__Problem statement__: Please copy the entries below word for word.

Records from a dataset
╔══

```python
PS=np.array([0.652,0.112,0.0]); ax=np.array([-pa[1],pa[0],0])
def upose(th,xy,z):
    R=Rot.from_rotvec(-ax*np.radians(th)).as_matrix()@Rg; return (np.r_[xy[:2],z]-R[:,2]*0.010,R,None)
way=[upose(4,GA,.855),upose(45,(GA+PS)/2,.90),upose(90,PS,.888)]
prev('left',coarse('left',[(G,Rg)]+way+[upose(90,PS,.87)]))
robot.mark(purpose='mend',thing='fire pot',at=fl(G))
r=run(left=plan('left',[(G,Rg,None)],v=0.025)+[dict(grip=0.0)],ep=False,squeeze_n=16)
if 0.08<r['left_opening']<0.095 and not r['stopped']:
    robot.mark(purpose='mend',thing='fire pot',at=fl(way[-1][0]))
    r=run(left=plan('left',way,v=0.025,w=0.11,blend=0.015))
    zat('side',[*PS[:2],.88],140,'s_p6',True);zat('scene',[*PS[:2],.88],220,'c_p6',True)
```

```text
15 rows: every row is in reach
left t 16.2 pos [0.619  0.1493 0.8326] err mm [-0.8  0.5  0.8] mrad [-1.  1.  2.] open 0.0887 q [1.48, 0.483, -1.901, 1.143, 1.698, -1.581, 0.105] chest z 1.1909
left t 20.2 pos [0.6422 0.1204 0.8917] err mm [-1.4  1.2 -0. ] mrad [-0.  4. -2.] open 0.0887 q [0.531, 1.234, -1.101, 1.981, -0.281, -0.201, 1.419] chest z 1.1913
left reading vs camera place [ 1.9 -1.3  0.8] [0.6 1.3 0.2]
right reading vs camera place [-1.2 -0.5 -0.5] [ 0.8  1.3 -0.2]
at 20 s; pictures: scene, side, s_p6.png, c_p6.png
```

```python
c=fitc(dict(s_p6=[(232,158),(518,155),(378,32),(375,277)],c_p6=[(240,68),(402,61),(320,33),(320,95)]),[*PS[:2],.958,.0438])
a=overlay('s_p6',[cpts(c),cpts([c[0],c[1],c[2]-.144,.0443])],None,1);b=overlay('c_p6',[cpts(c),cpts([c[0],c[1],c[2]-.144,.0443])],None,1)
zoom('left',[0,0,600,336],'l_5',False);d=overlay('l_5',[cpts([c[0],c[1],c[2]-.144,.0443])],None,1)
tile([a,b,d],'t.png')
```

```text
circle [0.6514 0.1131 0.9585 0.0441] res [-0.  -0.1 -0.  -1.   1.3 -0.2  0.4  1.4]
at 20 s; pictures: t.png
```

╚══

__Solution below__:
```python
PS=np.array([0.652,0.112,0.0]); ax=np.array([-pa[1],pa[0],0])
def upose(th,xy,z):
    R=Rot.from_rotvec(-ax*np.radians(th)).as_matrix()@Rg; return (np.r_[xy[:2],z]-R[:,2]*0.010,R,None)
way=[upose(4,GA,.855),upose(45,(GA+PS)/2,.90),upose(90,PS,.888)]
prev('left',coarse('left',[(G,Rg)]+way+[upose(90,PS,.87)]))
robot.mark(purpose='mend',thing='fire pot',at=fl(G))
r=run(left=plan('left',[(G,Rg,None)],v=0.025)+[dict(grip=0.0)],ep=False,squeeze_n=16)
if 0.08<r['left_opening']<0.095 and not r['stopped']:
    robot.mark(purpose='mend',thing='fire pot',at=fl(way[-1][0]))
    r=run(left=plan('left',way,v=0.025,w=0.11,blend=0.015))
    zat('side',[*PS[:2],.88],140,'s_p6',True);zat('scene',[*PS[:2],.88],220,'c_p6',True)
```

```text
15 rows: every row is in reach
left t 16.2 pos [0.619  0.1493 0.8326] err mm [-0.8  0.5  0.8] mrad [-1.  1.  2.] open 0.0887 q [1.48, 0.483, -1.901, 1.143, 1.698, -1.581, 0.105] chest z 1.1909
left t 20.2 pos [0.6422 0.1204 0.8917] err mm [-1.4  1.2 -0. ] mrad [-0.  4. -2.] open 0.0887 q [0.531, 1.234, -1.101, 1.981, -0.281, -0.201, 1.419] chest z 1.1913
left reading vs camera place [ 1.9 -1.3  0.8] [0.6 1.3 0.2]
right reading vs camera place [-1.2 -0.5 -0.5] [ 0.8  1.3 -0.2]
at 20 s; pictures: scene, side, s_p6.png, c_p6.png
```

```python
c=fitc(dict(s_p6=[(232,158),(518,155),(378,32),(375,277)],c_p6=[(240,68),(402,61),(320,33),(320,95)]),[*PS[:2],.958,.0438])
a=overlay('s_p6',[cpts(c),cpts([c[0],c[1],c[2]-.144,.0443])],None,1);b=overlay('c_p6',[cpts(c),cpts([c[0],c[1],c[2]-.144,.0443])],None,1)
zoom('left',[0,0,600,336],'l_5',False);d=overlay('l_5',[cpts([c[0],c[1],c[2]-.144,.0443])],None,1)
tile([a,b,d],'t.png')
```

```text
circle [0.6514 0.1131 0.9585 0.0441] res [-0.  -0.1 -0.  -1.   1.3 -0.2  0.4  1.4]
at 20 s; pictures: t.png
```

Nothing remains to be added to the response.